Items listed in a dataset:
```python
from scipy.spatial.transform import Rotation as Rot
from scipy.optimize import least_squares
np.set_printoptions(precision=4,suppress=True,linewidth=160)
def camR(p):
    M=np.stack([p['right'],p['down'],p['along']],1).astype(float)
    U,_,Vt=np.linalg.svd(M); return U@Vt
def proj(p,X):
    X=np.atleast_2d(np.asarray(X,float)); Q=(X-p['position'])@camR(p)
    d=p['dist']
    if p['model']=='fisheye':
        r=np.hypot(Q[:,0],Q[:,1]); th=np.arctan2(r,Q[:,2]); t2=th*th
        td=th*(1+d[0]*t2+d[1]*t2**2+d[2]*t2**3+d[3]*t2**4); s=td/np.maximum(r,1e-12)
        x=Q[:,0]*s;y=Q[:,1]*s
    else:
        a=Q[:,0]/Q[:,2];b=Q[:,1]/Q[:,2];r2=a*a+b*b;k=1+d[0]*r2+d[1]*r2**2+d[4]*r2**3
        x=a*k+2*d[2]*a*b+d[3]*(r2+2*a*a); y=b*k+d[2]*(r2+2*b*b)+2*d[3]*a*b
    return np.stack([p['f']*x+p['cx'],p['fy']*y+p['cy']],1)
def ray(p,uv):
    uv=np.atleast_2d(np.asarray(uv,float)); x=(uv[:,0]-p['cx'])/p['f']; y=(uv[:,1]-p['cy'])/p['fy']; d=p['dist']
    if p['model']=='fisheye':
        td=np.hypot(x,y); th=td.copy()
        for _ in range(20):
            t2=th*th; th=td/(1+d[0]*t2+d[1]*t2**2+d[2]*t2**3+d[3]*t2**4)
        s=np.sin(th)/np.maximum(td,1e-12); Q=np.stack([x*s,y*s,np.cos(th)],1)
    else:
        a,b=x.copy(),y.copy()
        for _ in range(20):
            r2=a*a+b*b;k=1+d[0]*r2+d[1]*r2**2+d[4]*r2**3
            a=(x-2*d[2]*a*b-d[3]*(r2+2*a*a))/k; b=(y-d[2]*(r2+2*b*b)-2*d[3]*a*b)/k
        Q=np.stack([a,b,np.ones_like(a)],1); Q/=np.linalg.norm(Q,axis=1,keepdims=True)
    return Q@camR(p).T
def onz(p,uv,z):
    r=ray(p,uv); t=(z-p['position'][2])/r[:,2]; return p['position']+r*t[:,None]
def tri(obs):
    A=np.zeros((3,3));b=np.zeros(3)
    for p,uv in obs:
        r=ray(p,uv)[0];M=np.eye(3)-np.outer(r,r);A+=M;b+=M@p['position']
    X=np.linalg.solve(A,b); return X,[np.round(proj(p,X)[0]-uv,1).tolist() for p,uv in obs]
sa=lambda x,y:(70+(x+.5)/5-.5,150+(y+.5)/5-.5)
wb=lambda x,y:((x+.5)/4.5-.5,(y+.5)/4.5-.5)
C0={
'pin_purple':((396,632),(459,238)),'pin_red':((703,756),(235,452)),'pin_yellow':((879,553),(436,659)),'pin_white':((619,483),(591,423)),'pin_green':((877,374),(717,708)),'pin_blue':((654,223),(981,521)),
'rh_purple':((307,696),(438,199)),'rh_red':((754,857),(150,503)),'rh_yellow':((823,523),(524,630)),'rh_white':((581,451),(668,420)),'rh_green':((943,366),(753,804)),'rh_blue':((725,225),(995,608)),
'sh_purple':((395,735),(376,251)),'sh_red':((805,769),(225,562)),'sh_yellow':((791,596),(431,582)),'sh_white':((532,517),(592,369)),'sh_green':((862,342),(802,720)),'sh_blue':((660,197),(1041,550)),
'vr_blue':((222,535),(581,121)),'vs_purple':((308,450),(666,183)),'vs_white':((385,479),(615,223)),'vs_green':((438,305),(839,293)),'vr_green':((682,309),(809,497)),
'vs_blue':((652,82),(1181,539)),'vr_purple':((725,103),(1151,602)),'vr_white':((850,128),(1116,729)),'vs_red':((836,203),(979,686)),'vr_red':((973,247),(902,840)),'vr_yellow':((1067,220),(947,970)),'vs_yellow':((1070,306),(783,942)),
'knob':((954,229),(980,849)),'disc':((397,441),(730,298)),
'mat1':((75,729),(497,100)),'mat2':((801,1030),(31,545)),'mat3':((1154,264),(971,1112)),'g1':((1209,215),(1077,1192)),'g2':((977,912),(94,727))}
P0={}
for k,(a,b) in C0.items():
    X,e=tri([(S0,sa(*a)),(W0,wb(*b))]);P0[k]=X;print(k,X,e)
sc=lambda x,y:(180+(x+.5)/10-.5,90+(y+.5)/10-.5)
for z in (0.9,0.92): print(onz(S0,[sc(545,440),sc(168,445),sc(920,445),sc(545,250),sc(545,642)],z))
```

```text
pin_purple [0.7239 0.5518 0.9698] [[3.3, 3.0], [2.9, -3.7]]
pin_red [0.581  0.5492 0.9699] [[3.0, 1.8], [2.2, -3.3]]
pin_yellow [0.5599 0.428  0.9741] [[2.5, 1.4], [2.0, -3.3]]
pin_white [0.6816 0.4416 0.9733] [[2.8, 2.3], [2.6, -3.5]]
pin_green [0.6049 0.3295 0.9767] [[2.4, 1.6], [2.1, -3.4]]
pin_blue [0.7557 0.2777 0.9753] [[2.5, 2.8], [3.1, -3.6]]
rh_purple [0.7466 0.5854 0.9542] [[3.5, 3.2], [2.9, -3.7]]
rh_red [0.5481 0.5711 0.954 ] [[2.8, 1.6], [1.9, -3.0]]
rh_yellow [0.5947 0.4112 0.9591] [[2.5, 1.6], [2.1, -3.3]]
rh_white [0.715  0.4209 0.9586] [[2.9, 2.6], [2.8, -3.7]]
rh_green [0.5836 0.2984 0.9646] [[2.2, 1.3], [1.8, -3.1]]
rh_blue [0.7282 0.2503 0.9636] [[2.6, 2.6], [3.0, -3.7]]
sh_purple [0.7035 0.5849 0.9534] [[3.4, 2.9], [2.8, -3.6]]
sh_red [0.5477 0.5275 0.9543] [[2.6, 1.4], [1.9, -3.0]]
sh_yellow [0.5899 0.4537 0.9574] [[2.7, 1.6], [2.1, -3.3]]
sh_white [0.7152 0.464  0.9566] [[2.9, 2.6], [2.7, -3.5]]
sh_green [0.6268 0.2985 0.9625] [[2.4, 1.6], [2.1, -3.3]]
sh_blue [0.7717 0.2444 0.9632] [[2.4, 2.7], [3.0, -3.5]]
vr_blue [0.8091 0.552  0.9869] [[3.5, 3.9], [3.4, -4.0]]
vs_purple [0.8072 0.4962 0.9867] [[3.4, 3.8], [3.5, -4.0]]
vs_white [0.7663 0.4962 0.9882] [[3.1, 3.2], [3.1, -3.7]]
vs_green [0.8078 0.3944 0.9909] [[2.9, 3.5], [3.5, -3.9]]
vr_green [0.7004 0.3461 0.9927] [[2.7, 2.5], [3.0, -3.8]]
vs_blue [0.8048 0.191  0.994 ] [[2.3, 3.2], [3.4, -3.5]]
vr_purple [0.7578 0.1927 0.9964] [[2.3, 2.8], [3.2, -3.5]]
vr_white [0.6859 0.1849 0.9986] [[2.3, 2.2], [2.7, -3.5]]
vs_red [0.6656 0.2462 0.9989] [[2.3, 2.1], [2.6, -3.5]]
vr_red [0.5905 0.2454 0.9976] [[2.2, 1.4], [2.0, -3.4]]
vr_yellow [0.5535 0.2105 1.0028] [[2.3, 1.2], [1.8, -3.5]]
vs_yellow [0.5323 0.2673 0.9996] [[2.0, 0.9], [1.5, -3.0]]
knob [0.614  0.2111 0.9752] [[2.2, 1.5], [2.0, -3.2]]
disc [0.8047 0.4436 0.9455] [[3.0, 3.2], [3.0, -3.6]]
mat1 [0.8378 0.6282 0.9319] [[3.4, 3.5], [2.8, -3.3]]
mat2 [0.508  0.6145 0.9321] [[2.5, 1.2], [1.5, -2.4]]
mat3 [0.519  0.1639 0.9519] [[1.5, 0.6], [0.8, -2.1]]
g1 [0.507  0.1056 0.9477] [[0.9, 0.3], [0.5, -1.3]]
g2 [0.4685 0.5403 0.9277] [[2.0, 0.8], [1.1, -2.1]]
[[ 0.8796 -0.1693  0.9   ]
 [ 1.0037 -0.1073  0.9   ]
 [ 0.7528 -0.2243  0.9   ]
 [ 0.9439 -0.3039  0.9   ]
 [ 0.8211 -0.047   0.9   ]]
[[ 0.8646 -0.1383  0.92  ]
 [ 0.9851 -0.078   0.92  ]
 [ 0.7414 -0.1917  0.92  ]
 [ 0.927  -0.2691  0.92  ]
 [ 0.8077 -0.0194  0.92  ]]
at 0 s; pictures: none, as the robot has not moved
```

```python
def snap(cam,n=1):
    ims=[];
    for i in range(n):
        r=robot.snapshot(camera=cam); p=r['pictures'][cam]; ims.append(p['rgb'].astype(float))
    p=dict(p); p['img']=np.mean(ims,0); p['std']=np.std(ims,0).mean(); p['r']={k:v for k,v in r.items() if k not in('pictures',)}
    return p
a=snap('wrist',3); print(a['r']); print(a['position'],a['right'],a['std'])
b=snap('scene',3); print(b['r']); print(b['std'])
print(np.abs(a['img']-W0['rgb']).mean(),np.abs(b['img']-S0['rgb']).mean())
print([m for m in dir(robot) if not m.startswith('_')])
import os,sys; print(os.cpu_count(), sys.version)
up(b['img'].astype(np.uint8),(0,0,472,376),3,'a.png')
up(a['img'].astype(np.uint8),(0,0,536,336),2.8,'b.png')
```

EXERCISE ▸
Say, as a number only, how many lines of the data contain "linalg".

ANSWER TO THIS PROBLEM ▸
3